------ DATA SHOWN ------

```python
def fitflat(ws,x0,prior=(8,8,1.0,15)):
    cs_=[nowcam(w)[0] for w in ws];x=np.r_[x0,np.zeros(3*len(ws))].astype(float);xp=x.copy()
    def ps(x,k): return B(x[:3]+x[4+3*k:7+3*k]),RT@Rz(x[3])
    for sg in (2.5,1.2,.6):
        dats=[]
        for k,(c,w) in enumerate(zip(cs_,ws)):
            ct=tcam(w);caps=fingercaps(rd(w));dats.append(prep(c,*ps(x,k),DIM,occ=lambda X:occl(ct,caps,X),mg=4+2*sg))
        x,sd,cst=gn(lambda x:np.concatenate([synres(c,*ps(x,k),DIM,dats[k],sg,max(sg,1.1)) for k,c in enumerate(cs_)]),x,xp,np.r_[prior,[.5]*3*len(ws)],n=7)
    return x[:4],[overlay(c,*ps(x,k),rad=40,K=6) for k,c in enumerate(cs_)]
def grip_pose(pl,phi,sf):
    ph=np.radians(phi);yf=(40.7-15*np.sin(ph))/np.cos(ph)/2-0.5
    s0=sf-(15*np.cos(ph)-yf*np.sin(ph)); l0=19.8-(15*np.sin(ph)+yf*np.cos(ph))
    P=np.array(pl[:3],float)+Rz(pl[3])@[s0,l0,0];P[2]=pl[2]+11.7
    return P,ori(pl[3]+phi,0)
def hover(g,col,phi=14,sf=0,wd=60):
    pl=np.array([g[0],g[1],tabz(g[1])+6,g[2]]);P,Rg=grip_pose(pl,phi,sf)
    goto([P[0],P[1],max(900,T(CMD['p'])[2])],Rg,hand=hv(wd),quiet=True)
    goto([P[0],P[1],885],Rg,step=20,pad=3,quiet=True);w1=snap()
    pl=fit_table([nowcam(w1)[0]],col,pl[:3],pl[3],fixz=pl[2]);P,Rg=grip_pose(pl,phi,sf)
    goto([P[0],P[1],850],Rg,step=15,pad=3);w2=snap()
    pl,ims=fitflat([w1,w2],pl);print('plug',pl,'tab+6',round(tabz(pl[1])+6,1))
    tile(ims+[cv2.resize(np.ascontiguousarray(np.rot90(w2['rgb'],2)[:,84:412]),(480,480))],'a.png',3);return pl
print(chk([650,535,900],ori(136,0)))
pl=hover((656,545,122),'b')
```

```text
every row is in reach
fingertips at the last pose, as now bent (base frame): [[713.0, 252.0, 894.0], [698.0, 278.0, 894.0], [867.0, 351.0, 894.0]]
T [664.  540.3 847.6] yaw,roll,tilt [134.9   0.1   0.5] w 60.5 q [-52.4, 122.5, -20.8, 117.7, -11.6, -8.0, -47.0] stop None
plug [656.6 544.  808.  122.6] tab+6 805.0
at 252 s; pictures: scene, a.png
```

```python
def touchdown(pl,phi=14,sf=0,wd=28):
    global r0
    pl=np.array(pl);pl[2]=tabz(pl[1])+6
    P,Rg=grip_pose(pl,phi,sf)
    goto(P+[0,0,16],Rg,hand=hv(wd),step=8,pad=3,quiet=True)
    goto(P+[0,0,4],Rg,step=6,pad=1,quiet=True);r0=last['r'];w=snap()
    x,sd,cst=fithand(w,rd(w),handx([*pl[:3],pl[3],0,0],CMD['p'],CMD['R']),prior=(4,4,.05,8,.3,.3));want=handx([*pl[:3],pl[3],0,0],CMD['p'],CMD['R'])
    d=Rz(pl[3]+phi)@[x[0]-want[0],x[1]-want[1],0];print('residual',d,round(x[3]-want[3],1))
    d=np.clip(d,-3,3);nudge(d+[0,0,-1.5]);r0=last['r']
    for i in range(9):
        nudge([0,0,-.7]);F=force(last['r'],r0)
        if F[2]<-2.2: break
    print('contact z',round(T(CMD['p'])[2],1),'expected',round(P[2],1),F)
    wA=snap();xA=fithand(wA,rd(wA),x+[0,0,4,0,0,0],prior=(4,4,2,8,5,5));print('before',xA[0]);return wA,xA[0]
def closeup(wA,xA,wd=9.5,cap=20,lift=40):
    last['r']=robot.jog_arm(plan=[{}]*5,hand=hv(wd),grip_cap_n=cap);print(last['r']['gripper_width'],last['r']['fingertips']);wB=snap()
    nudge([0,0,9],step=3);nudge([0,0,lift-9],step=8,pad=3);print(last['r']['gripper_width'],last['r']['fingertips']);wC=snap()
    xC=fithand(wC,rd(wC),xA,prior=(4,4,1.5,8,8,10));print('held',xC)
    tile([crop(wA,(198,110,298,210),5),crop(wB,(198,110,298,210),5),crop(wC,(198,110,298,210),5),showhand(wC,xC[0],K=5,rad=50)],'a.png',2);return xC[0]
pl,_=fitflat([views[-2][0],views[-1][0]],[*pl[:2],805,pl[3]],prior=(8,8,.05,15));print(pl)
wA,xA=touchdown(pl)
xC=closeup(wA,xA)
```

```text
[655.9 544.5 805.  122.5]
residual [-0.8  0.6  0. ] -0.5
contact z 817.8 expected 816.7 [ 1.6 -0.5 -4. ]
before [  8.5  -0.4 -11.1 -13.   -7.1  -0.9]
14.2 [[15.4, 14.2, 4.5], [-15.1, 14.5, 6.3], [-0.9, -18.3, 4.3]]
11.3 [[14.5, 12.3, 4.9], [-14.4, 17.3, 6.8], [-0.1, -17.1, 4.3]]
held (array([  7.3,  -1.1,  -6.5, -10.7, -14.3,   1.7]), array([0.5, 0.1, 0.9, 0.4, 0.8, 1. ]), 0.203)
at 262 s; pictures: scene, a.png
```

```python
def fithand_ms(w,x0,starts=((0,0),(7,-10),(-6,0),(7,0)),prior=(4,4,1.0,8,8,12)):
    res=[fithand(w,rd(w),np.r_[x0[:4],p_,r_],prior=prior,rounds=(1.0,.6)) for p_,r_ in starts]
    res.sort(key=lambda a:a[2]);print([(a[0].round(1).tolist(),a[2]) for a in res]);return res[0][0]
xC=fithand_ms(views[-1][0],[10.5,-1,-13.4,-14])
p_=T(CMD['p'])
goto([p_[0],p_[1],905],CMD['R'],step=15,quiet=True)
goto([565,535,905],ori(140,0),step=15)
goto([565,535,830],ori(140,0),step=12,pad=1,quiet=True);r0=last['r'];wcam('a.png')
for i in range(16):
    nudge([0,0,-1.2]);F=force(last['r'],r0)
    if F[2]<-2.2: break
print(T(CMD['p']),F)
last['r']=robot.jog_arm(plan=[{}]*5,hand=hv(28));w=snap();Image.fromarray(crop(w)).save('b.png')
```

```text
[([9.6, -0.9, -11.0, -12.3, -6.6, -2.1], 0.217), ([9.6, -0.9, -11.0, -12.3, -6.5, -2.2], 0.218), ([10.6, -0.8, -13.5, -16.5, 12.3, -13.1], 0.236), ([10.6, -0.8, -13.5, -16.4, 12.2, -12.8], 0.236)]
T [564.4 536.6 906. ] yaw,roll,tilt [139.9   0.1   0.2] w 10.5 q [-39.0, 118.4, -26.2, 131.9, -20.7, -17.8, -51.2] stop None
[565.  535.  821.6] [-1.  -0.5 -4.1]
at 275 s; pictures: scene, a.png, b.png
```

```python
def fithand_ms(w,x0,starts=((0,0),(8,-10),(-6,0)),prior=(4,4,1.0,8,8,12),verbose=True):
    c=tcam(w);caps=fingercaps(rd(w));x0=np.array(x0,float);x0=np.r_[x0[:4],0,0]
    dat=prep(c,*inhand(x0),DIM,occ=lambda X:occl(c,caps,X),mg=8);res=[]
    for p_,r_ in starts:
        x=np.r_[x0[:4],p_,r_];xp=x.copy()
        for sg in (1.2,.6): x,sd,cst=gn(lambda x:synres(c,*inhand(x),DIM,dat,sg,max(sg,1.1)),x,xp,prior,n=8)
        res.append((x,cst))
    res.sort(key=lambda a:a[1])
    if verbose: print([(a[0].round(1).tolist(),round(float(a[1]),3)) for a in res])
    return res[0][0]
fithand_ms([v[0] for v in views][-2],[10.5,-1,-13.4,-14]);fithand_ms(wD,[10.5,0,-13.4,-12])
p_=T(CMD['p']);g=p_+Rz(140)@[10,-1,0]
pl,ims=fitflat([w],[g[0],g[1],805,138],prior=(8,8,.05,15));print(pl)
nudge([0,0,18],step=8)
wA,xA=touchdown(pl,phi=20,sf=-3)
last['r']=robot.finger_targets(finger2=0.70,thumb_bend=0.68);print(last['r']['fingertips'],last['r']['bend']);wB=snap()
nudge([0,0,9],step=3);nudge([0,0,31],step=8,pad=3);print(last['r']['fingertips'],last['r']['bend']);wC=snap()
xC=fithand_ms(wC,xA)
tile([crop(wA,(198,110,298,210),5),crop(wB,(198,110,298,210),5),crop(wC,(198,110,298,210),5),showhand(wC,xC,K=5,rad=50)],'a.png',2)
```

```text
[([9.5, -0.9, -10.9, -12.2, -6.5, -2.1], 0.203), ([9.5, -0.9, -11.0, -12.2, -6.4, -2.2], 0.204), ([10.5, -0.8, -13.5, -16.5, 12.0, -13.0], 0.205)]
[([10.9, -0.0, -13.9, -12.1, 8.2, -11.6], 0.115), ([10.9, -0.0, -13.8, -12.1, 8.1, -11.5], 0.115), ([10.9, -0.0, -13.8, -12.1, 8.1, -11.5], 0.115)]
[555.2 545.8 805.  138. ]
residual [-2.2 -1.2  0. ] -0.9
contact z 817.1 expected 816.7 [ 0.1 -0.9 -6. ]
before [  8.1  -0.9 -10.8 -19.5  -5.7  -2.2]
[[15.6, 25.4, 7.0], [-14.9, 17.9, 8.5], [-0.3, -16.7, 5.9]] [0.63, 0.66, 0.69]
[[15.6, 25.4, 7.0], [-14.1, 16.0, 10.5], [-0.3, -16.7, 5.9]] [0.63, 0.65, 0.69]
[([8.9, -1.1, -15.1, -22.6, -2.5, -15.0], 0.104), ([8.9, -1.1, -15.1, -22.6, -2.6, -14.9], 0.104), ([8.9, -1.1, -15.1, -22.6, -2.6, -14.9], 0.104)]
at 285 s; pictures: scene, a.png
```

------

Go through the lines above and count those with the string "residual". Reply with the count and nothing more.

3